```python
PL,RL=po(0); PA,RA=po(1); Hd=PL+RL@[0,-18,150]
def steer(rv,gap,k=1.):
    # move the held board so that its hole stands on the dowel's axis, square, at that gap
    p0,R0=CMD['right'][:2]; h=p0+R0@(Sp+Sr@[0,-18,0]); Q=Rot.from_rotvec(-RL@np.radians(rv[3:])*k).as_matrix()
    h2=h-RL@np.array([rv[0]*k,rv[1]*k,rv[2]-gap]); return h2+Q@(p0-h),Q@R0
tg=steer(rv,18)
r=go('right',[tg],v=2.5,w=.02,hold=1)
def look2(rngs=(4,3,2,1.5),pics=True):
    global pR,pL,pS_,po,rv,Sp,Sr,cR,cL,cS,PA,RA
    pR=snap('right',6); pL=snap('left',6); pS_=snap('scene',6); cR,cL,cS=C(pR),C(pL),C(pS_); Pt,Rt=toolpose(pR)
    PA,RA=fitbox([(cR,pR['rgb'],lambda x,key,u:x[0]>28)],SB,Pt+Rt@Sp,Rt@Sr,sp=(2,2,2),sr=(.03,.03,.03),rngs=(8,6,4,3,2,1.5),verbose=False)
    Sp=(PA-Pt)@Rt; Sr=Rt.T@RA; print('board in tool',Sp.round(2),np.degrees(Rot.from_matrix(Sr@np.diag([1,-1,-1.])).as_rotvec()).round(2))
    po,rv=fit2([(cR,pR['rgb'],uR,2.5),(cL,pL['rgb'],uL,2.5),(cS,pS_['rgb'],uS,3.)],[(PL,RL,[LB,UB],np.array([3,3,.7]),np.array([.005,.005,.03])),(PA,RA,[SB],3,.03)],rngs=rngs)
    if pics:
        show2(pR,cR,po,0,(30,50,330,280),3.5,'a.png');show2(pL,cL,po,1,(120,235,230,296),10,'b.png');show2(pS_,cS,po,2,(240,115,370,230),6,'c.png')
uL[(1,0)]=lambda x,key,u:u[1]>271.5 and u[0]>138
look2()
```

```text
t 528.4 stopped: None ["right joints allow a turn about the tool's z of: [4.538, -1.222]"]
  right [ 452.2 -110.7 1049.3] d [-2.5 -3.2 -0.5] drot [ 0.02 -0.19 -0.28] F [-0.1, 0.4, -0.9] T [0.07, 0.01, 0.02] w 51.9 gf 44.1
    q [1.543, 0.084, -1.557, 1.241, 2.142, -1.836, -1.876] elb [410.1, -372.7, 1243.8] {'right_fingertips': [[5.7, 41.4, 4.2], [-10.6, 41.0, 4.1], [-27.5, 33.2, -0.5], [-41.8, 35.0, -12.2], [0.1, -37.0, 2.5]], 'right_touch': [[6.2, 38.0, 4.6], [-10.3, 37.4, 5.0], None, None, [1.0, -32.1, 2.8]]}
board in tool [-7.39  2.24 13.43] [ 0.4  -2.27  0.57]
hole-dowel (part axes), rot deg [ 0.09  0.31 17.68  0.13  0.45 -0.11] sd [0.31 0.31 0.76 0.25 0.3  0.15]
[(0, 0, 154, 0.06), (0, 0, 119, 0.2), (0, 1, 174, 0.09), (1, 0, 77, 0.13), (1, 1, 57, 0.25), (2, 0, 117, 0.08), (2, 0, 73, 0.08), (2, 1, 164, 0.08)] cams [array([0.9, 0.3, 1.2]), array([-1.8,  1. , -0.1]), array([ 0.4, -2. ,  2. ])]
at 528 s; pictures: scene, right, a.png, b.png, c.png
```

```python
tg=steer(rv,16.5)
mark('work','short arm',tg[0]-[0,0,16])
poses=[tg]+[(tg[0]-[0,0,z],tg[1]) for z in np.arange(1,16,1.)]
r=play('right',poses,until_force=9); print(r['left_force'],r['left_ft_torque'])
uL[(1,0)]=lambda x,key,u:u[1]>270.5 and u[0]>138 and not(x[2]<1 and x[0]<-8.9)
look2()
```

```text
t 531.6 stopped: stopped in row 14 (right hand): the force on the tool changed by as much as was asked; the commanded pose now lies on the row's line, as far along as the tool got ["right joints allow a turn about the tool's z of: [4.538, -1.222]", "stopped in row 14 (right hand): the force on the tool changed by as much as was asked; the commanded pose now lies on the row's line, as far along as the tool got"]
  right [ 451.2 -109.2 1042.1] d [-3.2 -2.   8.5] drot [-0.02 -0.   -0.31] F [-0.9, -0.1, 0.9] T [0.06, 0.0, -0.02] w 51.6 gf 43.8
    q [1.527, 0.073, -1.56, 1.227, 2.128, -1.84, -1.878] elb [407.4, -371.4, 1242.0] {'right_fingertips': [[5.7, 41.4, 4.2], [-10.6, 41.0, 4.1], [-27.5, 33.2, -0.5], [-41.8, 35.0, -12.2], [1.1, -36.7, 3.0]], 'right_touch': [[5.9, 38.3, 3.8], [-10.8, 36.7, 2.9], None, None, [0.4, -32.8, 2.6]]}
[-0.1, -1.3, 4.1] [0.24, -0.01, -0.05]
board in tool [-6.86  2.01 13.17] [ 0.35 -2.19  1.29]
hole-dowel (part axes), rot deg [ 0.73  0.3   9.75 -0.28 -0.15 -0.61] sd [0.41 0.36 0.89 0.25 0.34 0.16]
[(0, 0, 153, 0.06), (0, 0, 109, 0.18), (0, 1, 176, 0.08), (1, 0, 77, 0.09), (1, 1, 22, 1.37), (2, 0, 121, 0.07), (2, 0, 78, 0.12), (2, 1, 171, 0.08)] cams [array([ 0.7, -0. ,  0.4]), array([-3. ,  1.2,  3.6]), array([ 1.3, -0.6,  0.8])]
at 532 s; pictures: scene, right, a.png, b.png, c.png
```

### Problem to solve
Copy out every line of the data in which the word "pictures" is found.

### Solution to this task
at 528 s; pictures: scene, right, a.png, b.png, c.png
at 532 s; pictures: scene, right, a.png, b.png, c.png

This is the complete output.